11. A freight container for transporting a pressurized substance at a design pressure Pw to a remote location, the freight container comprising: frame for transmitting static and dynamic forces arising from transportation of the freight container as a whole; and,a tank received within the frame, wherein the tank includes: a shell having a wall thickness Ts, an inner radius Rinternal and tensile strength Su;one or more head caps affixed to the shell; and,wherein the wall thickness Ts is defined by the equation: Ts=(Pw*Ri)/((Su/Xa)−(Xb*Pw))wherein Xa is a scalar greater than 1.5.

12. The freight container as defined in claim 11, wherein the scalar Xa is in the range between 1.5 and 3.

13. The freight container as defined in claim 11, wherein the scalar Xa is substantially equal to 2.5.

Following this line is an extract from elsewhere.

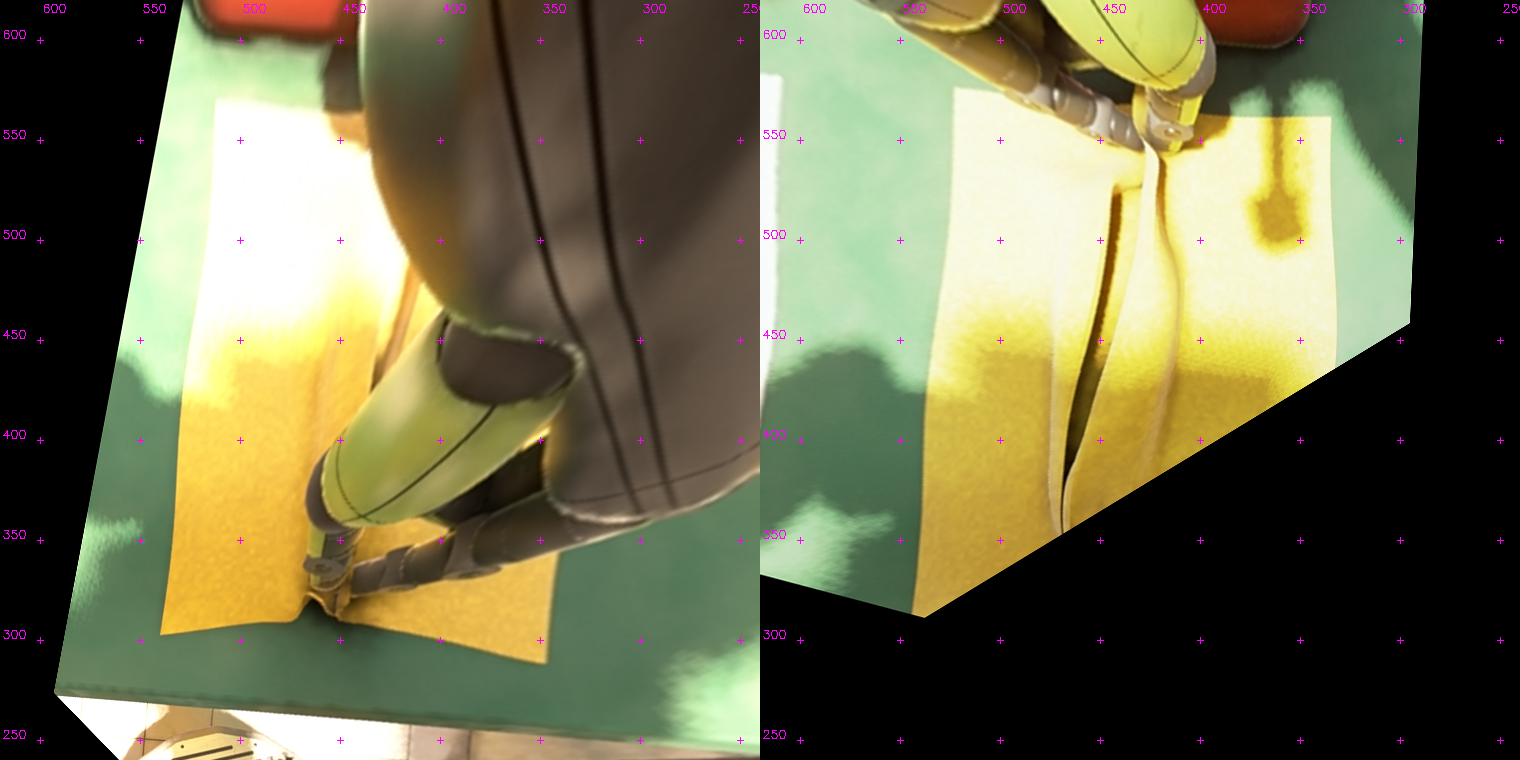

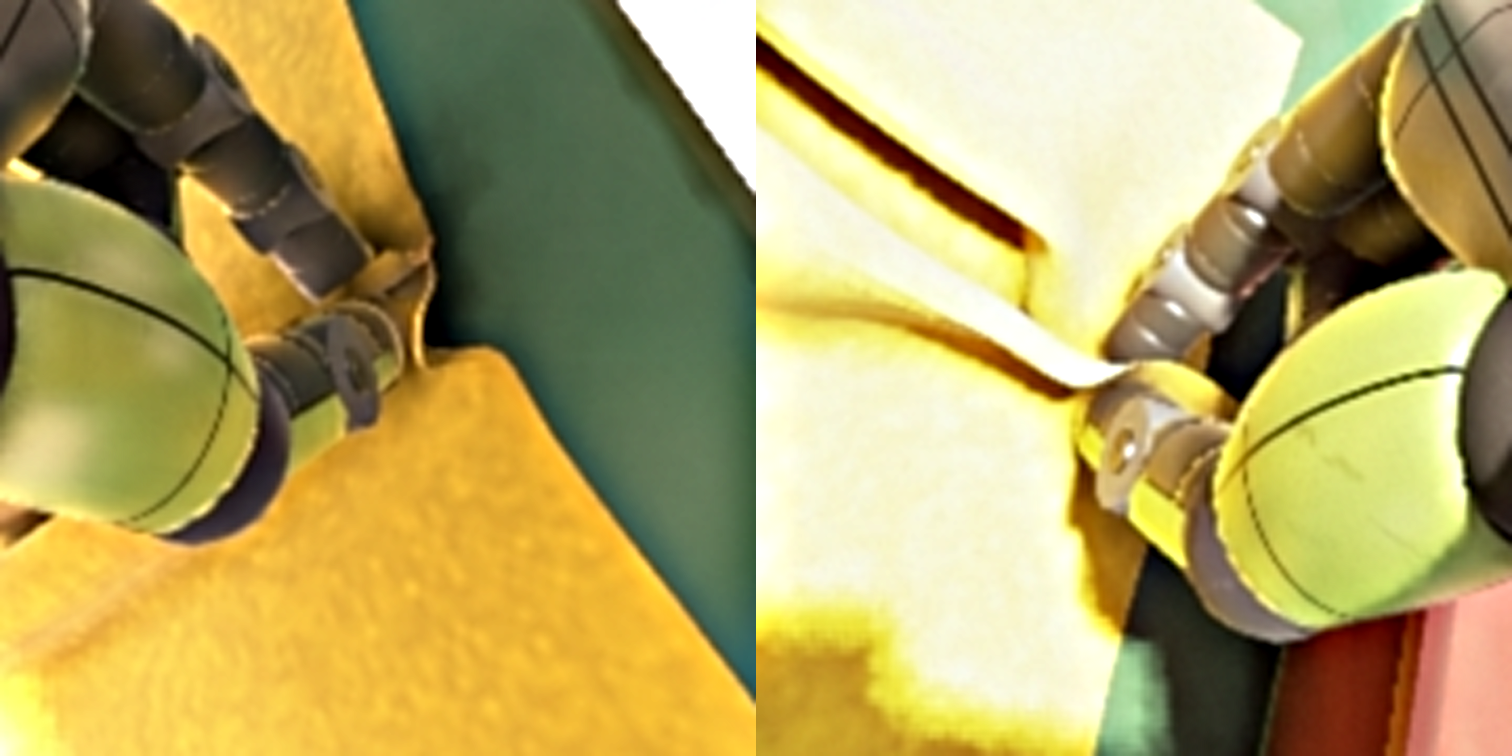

14. The freight container as defined in claim 11, wherein the design pressure Pdesign is in the range between 50 and 750.

15. The freight container as defined in claim 11, wherein the design pressure Pdesign is in the range between 150 and 550.

16. The freight container as defined in claim 11, wherein Xb is a scalar less than 1.

17. The freight container as defined in claim 16, wherein Xb is substantially equal to 0.5.

18. The freight container as defined in claim 11, wherein Su is in the range between 60,000 psi and 100,000 psi.

19. The freight container as defined in claim 11, wherein Su is in the range between 80,000 psi and 90,000 psi.

20. The freight container as defined in claim 11, further comprising: one or more valves permitting the transfer of the associated pressurized substance to and from the freight container.